Dive Brief:
- Between April and July of 2016, the Department of Labor (DOL) uncovered wage violations at 85% of the 77 independent Southern California factories investigated, reported the Los Angeles Times last week.
- Ross Dress for Less, Forever 21 and T.J. Maxx were found to have close ties to the suppliers with the most offenses. Roughly $1.1 million in unpaid wages are owed workers.
- Despite the retailers' potential complicity in these actions, the DOL cannot penalize the companies as they avoid direct employment of the underpaid workers. A DOL agent told the Los Angeles Times companies often do not hold their U.S. suppliers to the same inspection standards as their foreign suppliers.
Dive Insight:
Garment workers have long been subject to wage and human rights abuses, whether overseas or within the USA, but recent news reveal the various ways companies can hide upstream abuses. Routine investigations are often unable to uncover the various methods by which workers, legal or otherwise, are underpaid.
Non-profit human rights watchdogs have proven particularly useful for uncovering violations. In the past month, undercover investigators have all been implicated Uniqlo, Marks & Spencer, ASOS and grocers in Australia in upstream abuses.
The need for undercover investigators to uncover the violations despite routine checks shows the potential for corruption during audits. SCM World's Kevin O'Marah recommends execs treat audits like a journalist, rather than a process, if they expect true results. But, perhaps ironically, watchdogs would be unable to do their job without active corporate transparency efforts.

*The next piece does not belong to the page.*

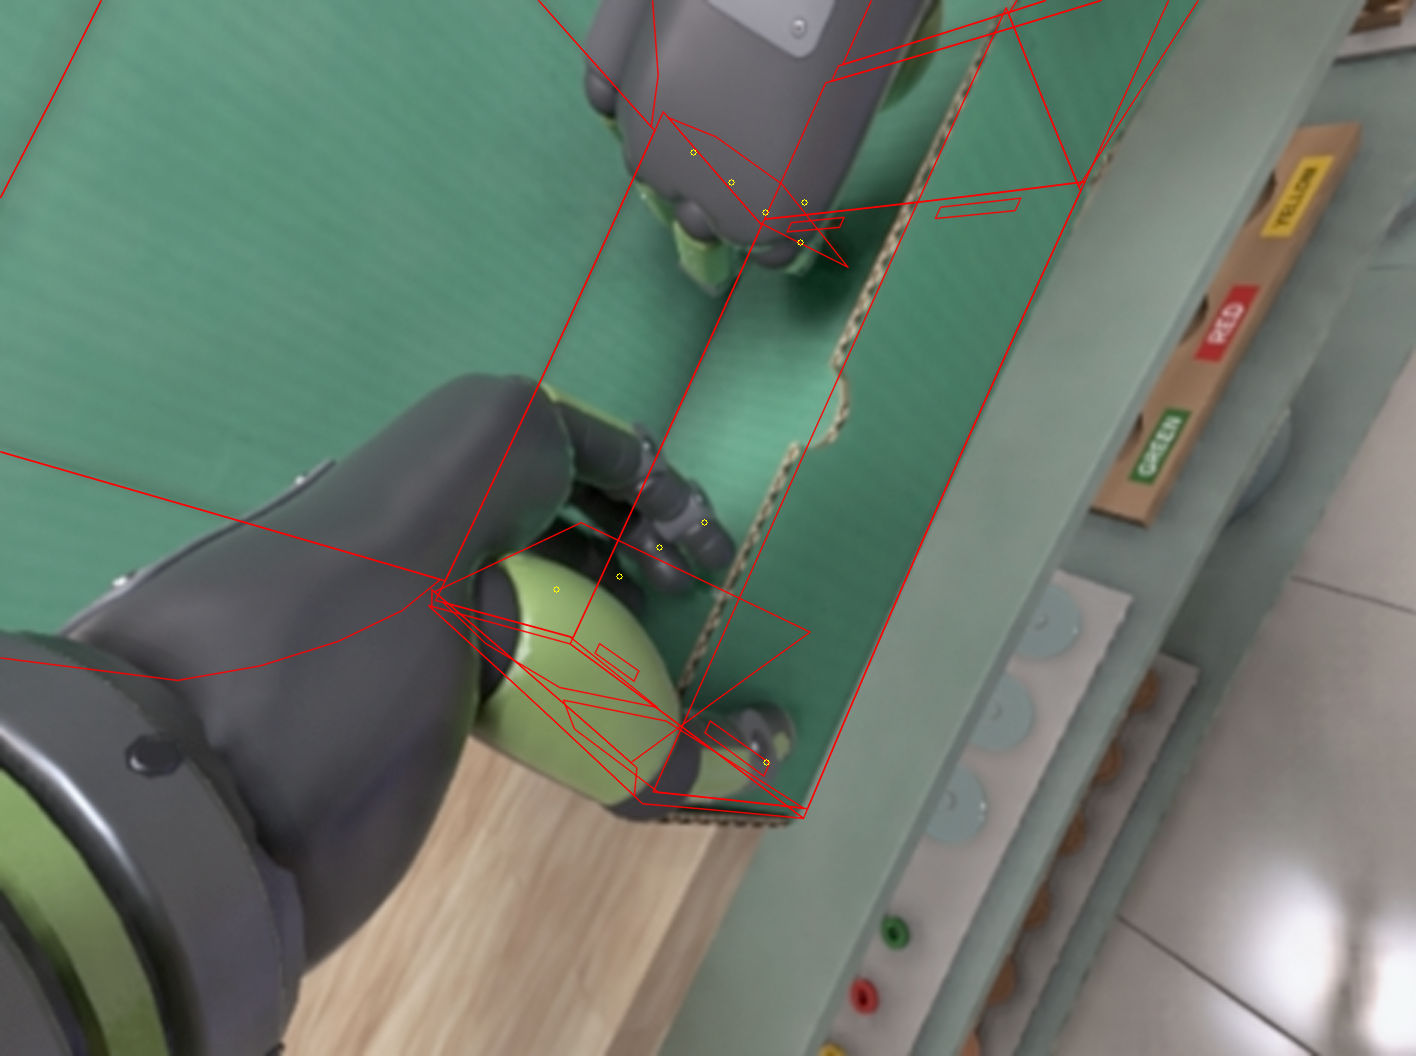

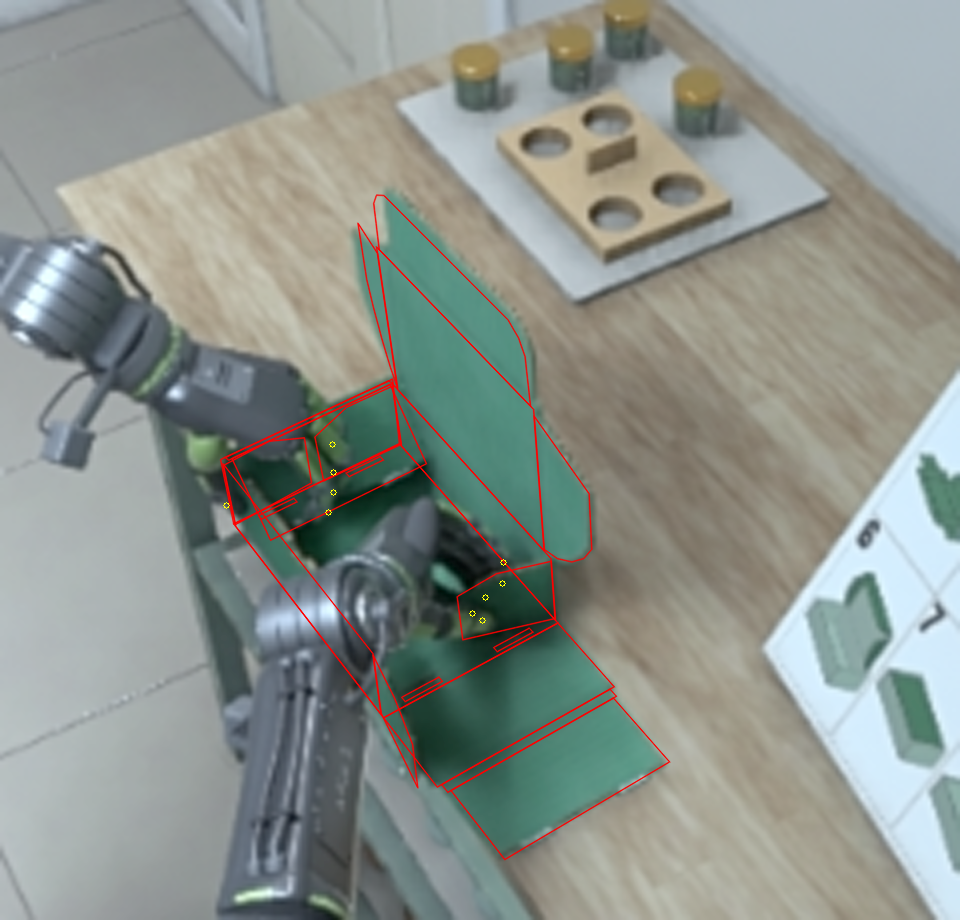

Initiatives to publish the full list and location of suppliers allows private auditors to bypass internal corruption, whether purposeful or not.
In light of this — and lacking enforceable government penalties — companies looking to root out slavery from their supply chain require active leadership to ensure transparency becomes policy and consumers perceive the brand as ethical despite supplier missteps.
Recent research shows consumers may be the ultimate enforcers pushing ethical supply chains. Shoppers tend to avoid brands known to allow exploitation as they increasingly value business ethics. If customers lose interest due to human rights abuses, the wages saved on underpaying workers could become worthless.